In order to manage the project portfolio better,
the RDM uses the approach, known as the
“Innovation Funnel” created in the early nineties
(Ganguly, 1999). This approach, based on the
conceptual model of Wheelwright and Clark
(Wheelwright and Clark, 1992) is originally
constituted by six stages in which projects are
defined. However, in the Spotrisk® risk approach,
only the four stages shown in Figure 2 were
considered, while the remaining original stages
“Post Launch Evaluation” and “Rollout Contender”
were taken out, being the most important aspects of
these phases included in the issues of the Launch
Stage.
As it can be seen in the Appendix, the selected
critical issues resorted in the goal oriented
questionnaire were distributed through this four key
staged process, from the initial conception of the
idea, to the launching of the new product/service,
elapsing through feasibility and capability phases to
safeguard the potential and readiness of the project.

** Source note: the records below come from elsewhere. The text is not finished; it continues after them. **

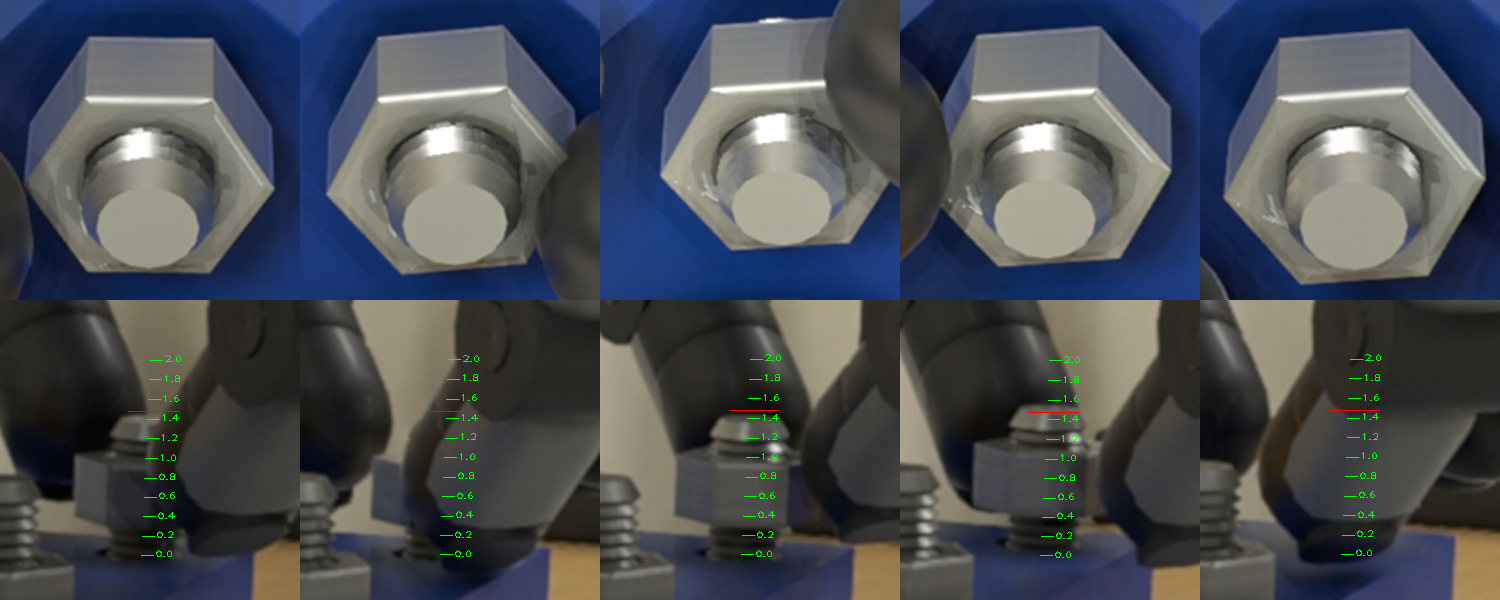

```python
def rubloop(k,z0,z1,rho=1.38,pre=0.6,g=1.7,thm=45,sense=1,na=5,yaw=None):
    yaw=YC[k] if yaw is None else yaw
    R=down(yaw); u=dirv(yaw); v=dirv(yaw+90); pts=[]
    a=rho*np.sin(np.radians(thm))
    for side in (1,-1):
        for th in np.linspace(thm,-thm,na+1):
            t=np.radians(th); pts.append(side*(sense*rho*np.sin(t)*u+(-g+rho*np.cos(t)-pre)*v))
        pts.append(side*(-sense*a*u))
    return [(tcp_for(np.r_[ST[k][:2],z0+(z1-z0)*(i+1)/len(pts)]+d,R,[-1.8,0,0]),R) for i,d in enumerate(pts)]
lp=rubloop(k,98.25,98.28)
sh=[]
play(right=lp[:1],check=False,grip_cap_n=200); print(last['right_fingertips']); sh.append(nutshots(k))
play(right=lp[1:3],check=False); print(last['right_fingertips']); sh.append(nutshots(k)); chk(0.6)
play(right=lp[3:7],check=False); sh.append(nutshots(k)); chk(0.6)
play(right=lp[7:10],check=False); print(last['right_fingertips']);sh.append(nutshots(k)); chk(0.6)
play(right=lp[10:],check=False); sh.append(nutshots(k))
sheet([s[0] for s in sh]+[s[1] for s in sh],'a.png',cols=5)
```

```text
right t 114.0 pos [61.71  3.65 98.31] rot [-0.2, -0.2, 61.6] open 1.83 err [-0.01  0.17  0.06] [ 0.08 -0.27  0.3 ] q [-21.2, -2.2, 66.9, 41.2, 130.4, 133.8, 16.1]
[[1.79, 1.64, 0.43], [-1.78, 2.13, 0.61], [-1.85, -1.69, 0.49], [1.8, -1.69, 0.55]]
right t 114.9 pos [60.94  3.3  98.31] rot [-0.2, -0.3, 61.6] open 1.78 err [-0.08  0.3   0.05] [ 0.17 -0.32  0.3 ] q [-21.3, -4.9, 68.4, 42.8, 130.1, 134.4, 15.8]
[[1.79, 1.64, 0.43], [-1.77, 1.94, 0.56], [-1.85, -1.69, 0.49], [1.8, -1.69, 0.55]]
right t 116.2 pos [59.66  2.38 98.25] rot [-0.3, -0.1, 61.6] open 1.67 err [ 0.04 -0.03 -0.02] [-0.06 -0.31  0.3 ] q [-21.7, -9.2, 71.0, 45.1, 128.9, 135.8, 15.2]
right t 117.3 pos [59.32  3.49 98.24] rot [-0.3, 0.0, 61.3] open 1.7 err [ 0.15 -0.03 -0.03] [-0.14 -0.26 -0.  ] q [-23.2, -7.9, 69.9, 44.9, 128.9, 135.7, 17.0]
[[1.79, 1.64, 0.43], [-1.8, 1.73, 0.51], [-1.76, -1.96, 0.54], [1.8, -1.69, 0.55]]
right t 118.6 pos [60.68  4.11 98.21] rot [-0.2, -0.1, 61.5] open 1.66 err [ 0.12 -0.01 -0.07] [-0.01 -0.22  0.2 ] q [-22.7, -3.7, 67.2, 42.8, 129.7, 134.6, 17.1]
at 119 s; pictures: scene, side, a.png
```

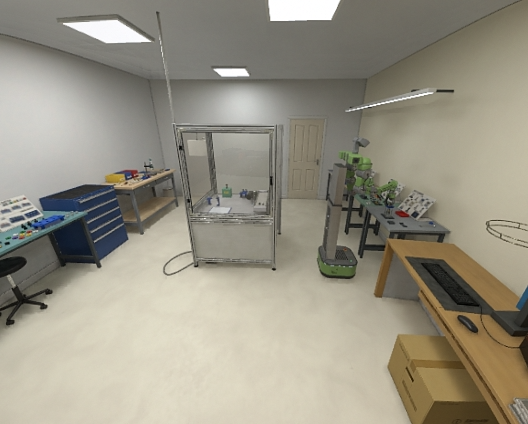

Between each project stage a risk assessment will
determine the viability of the project and a “go /no
go” condition will be performed.
The critical questions were rendered into positive
statements of goal objectives, meaning that each
objective, if realized within a project, will translate it
as a safe project. Each goal/objective on the
questionnaire needs to be responded individually
standing on three different parameters assessment:
Level of Implementation – represents how
much of the specific goal the project already
has or the level of certainty that it will be
realized; i.e. the strength of the statement’s
truth, within the project’s reality.
Capacity to Influence – represents the ability of
the project team to guaranty the
accomplishment of the project’s goal, within
the time and resource limits.
Severity of the Consequences – represents the
potential level of negative impact on the
project’s performance by not attending to the
specified goal.
For each parameter considered, an answer is
required on a Likert five-point-scale, as for “Very
low” representing the lowest reflection of the
analysis and “Very high” being the highest
consideration regarding the defined goal. “Low”,
Medium” and “High” responses are for between
conditions.
For example, addressing over the goal from the
idea stage: “1. The idea has a clear business
proposition: operational, cost, product, customer or
resource leadership”. Now, analyzing each of the
parameters according to a hypothetical project:
Level of Implementation: let’s say my idea
doesn’t have a business proposition. So the
Rating is “Very Low”;
Capacity to Influence: the project team is
hypothetically capable of influencing the
clearness of the idea’s business proposition but
it could be more capable. Therefore the
influence should be “Medium”;
Severity of the Consequences: the lack of
clearness in the idea’s business proposition can
strongly jeopardize the project. Also, a very
clear business proposition will strongly benefit
the project. Then the impact shall be “Very
High”.
Figure 2: Innovation Funnel (adapted from: Wheelwright and Clark, 1992; Ganguly, 1999).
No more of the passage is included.